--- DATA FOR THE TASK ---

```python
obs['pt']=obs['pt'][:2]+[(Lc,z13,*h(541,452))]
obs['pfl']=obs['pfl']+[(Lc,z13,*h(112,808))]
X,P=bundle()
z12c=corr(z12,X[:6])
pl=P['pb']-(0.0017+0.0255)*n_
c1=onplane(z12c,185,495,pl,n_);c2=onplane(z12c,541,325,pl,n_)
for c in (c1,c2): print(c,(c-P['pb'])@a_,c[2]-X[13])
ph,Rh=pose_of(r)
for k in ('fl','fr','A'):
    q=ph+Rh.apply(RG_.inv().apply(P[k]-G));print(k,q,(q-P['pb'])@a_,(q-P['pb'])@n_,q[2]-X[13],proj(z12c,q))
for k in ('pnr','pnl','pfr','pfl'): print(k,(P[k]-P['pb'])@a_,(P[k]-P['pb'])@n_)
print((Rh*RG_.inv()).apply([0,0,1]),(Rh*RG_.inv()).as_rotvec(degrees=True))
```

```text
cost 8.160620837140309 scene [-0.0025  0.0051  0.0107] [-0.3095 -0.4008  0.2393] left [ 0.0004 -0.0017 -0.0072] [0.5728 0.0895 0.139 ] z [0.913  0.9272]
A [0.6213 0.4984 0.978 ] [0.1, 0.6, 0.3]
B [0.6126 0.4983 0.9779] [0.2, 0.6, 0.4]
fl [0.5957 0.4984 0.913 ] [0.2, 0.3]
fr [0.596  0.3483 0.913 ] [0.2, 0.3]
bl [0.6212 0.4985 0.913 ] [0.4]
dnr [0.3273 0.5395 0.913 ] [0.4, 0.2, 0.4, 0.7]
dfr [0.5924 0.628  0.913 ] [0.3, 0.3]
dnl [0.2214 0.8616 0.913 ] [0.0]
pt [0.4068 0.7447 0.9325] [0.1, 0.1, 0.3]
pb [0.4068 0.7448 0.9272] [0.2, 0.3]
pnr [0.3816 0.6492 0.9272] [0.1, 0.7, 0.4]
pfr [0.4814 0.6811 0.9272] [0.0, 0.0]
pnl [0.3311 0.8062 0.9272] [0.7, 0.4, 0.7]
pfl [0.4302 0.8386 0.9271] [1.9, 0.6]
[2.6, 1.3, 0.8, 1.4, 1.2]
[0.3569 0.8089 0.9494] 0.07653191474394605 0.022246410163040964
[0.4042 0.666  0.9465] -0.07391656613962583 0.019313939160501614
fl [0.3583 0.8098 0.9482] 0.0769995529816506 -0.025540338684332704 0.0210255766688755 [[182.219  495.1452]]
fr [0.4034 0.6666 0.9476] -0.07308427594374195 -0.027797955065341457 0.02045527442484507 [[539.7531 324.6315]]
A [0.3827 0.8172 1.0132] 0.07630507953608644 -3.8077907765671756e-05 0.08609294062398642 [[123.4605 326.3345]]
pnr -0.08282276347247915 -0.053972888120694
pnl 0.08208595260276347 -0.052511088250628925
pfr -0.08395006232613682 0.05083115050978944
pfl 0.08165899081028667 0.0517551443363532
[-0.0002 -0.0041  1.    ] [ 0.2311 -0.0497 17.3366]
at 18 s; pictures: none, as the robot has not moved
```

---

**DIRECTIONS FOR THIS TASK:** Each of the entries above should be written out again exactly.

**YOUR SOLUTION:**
```python
obs['pt']=obs['pt'][:2]+[(Lc,z13,*h(541,452))]
obs['pfl']=obs['pfl']+[(Lc,z13,*h(112,808))]
X,P=bundle()
z12c=corr(z12,X[:6])
pl=P['pb']-(0.0017+0.0255)*n_
c1=onplane(z12c,185,495,pl,n_);c2=onplane(z12c,541,325,pl,n_)
for c in (c1,c2): print(c,(c-P['pb'])@a_,c[2]-X[13])
ph,Rh=pose_of(r)
for k in ('fl','fr','A'):
    q=ph+Rh.apply(RG_.inv().apply(P[k]-G));print(k,q,(q-P['pb'])@a_,(q-P['pb'])@n_,q[2]-X[13],proj(z12c,q))
for k in ('pnr','pnl','pfr','pfl'): print(k,(P[k]-P['pb'])@a_,(P[k]-P['pb'])@n_)
print((Rh*RG_.inv()).apply([0,0,1]),(Rh*RG_.inv()).as_rotvec(degrees=True))
```

```text
cost 8.160620837140309 scene [-0.0025  0.0051  0.0107] [-0.3095 -0.4008  0.2393] left [ 0.0004 -0.0017 -0.0072] [0.5728 0.0895 0.139 ] z [0.913  0.9272]
A [0.6213 0.4984 0.978 ] [0.1, 0.6, 0.3]
B [0.6126 0.4983 0.9779] [0.2, 0.6, 0.4]
fl [0.5957 0.4984 0.913 ] [0.2, 0.3]
fr [0.596  0.3483 0.913 ] [0.2, 0.3]
bl [0.6212 0.4985 0.913 ] [0.4]
dnr [0.3273 0.5395 0.913 ] [0.4, 0.2, 0.4, 0.7]
dfr [0.5924 0.628  0.913 ] [0.3, 0.3]
dnl [0.2214 0.8616 0.913 ] [0.0]
pt [0.4068 0.7447 0.9325] [0.1, 0.1, 0.3]
pb [0.4068 0.7448 0.9272] [0.2, 0.3]
pnr [0.3816 0.6492 0.9272] [0.1, 0.7, 0.4]
pfr [0.4814 0.6811 0.9272] [0.0, 0.0]
pnl [0.3311 0.8062 0.9272] [0.7, 0.4, 0.7]
pfl [0.4302 0.8386 0.9271] [1.9, 0.6]
[2.6, 1.3, 0.8, 1.4, 1.2]
[0.3569 0.8089 0.9494] 0.07653191474394605 0.022246410163040964
[0.4042 0.666  0.9465] -0.07391656613962583 0.019313939160501614
fl [0.3583 0.8098 0.9482] 0.0769995529816506 -0.025540338684332704 0.0210255766688755 [[182.219  495.1452]]
fr [0.4034 0.6666 0.9476] -0.07308427594374195 -0.027797955065341457 0.02045527442484507 [[539.7531 324.6315]]
A [0.3827 0.8172 1.0132] 0.07630507953608644 -3.8077907765671756e-05 0.08609294062398642 [[123.4605 326.3345]]
pnr -0.08282276347247915 -0.053972888120694
pnl 0.08208595260276347 -0.052511088250628925
pfr -0.08395006232613682 0.05083115050978944
pfl 0.08165899081028667 0.0517551443363532
[-0.0002 -0.0041  1.    ] [ 0.2311 -0.0497 17.3366]
at 18 s; pictures: none, as the robot has not moved
```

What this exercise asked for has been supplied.